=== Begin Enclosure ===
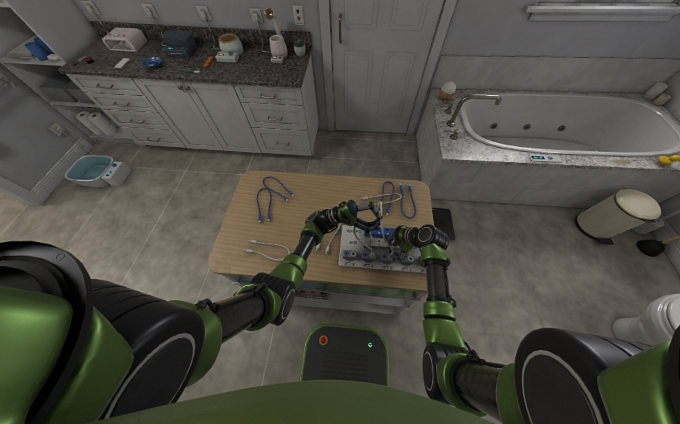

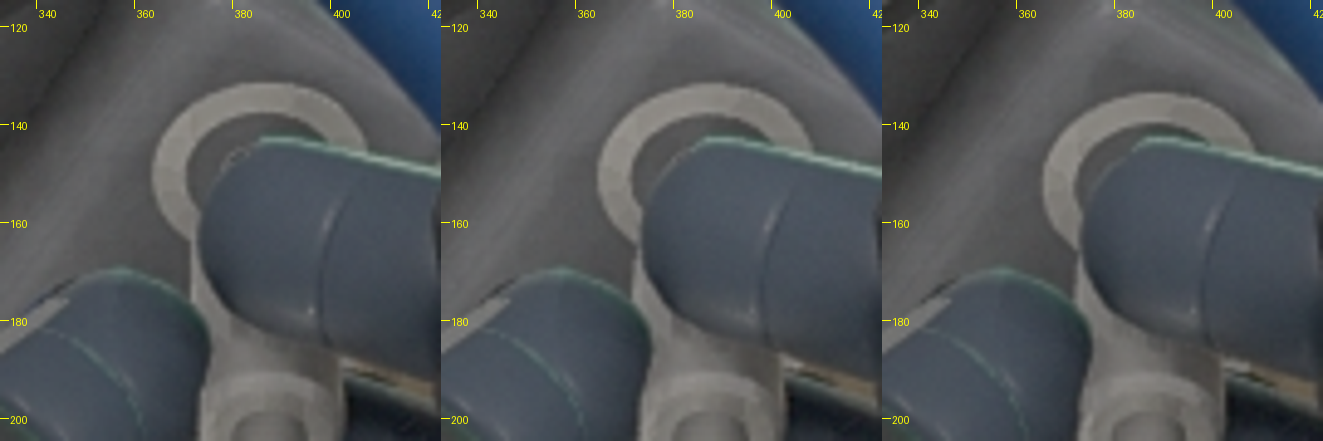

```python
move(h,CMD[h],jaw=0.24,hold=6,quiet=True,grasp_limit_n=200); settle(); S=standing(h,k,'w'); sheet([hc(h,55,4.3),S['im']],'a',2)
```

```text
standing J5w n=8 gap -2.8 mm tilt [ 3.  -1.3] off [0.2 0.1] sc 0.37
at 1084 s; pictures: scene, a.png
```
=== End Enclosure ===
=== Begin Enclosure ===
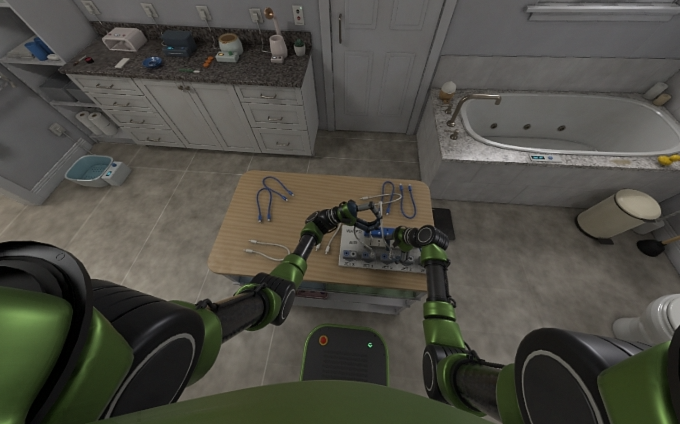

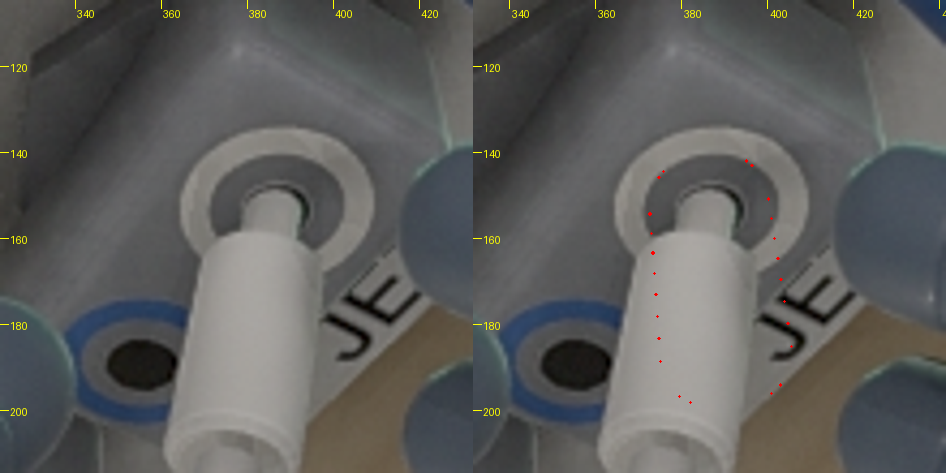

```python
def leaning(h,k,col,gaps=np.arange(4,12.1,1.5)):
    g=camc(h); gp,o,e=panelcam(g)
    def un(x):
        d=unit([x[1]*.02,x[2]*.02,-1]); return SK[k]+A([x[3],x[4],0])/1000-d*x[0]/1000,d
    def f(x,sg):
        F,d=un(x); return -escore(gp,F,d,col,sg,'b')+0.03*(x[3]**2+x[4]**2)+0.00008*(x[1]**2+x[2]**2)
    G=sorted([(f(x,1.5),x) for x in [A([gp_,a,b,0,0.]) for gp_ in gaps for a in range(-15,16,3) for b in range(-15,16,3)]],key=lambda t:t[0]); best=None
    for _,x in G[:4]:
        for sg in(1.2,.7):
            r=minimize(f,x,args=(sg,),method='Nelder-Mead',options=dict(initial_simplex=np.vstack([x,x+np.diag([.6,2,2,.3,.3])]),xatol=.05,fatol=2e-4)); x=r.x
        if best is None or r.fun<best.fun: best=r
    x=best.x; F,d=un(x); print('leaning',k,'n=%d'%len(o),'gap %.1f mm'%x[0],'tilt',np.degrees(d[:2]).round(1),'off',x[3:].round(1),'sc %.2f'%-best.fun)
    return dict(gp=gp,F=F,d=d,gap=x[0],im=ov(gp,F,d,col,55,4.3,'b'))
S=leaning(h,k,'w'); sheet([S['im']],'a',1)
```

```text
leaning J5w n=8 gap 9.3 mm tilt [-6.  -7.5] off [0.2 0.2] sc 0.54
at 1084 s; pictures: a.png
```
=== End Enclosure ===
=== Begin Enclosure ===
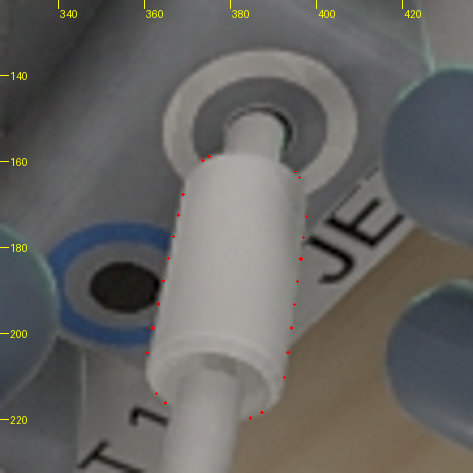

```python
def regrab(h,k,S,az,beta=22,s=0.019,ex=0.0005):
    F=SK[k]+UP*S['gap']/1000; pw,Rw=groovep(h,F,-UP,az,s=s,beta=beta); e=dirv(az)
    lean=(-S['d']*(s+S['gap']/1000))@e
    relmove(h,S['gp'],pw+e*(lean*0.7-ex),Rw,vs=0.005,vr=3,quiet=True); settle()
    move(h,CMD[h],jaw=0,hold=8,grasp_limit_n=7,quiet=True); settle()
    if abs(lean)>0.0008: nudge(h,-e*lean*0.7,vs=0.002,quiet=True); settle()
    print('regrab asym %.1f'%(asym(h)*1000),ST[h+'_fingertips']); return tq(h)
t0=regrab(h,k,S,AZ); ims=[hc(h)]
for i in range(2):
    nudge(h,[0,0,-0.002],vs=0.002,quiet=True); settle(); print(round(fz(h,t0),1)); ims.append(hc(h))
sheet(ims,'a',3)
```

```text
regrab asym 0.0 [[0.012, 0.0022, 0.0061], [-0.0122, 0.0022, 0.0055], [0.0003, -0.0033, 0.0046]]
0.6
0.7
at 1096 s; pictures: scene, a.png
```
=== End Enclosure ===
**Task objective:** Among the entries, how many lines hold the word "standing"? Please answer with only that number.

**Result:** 2